The Jesuits were so kind while Ted’s family and friends milled about that weekend in a fog. They were there but not there, hanging back like God’s EMTs. Giving rather than receiving. Ted would have loved them for that.

In our last conversation, Ted said to me, “I’m ready to do whatever God asks of me.”

I feel these days like David in John Updike’s story “Pigeon Feathers.” Teetering on an existential abyss, David is desperate for a definitive answer about the afterlife. “I want it to be something,” he rails to his mother, angered at his pastor’s fumbled attempts to define heaven. “I thought he’d tell me what it was. I thought that was his job.”

Teachers don’t tell us all we need to know because it’s not all intellectually knowable. That’s why we have priests and parables and poets; that’s why we have imagery, metaphor, and ritual; that’s why God gives us imaginations and memories—and exemplars.

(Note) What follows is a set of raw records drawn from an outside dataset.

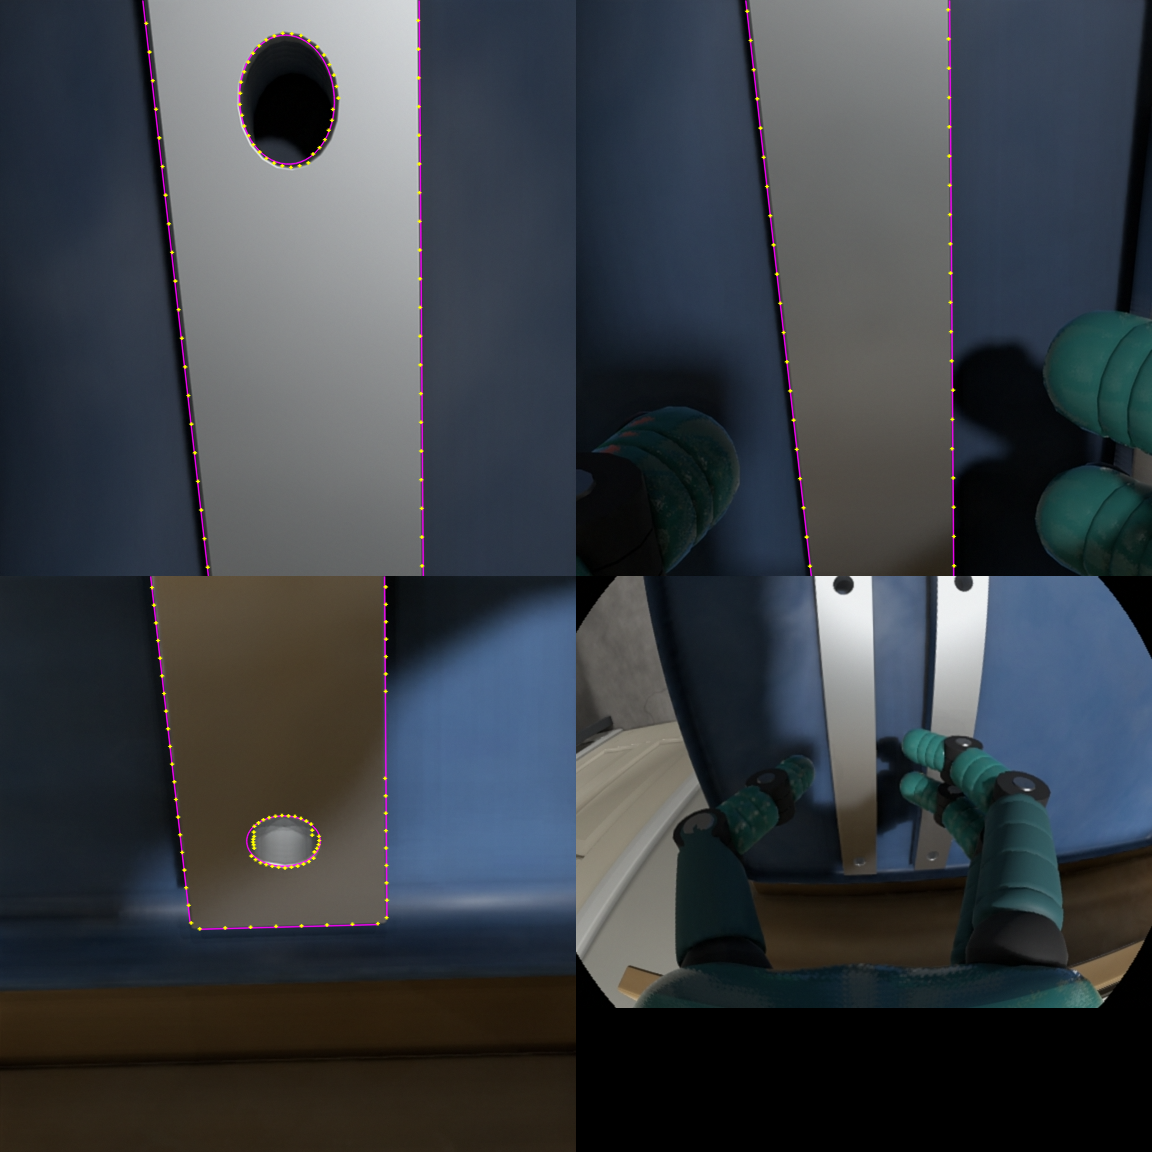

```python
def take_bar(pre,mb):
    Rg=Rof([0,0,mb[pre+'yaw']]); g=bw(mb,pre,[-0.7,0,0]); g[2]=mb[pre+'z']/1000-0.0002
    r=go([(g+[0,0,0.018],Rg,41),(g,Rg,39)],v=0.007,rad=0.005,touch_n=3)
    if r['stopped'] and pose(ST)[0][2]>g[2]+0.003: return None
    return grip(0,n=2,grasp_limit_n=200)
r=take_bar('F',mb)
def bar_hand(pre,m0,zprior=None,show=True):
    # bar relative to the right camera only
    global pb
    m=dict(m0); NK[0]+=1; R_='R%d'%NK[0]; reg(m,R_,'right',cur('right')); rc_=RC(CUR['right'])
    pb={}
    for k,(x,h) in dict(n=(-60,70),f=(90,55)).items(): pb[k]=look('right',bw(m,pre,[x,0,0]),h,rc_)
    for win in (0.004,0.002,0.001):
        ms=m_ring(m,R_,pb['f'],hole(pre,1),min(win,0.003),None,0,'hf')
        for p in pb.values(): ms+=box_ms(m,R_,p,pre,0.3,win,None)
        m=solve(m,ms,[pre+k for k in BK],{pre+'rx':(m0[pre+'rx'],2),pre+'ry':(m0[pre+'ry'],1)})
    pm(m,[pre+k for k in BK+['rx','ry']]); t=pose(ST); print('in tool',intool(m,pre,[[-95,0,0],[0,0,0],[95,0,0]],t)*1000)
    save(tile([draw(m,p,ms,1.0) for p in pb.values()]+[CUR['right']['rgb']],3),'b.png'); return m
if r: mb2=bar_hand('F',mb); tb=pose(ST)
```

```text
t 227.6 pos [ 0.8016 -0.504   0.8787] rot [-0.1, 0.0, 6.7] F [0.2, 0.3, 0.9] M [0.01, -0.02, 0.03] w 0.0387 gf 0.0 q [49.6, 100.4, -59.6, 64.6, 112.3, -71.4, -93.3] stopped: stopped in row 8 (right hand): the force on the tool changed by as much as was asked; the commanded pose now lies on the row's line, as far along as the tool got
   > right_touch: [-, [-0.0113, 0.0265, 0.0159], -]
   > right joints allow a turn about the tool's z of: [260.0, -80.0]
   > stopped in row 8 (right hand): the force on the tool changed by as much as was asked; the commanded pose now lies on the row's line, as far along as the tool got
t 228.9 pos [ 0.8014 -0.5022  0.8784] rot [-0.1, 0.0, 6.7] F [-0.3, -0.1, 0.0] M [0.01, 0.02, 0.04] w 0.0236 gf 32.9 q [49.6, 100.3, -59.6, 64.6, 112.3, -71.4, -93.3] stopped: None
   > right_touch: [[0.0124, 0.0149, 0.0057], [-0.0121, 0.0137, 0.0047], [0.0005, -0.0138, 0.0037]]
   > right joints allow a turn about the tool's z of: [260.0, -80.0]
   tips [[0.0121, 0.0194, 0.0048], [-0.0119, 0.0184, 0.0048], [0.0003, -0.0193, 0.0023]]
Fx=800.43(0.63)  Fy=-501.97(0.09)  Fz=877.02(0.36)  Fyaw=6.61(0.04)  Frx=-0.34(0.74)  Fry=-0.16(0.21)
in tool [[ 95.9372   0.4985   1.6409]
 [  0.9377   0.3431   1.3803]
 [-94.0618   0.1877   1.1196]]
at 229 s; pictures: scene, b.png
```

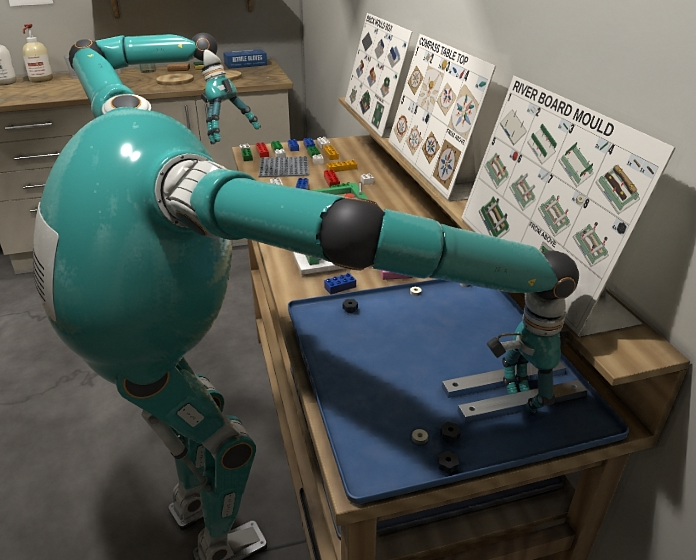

And it’s why we feel love.

I will not forget Ted’s hands: stabbing the air to make a point in class, gathering as if to tease an idea from our muddled minds, holding the blessed sacrament during the consecration, blessing my father’s head as my father shrunk from Parkinson’s.

And I will always hear his voice. Even when you thought he wasn’t listening, even when he was cranky or tired, Ted’s radar for people in need was keen. And in those moments, he’d stop and a single sentence would shine forth: instructive, tender, true—like a light.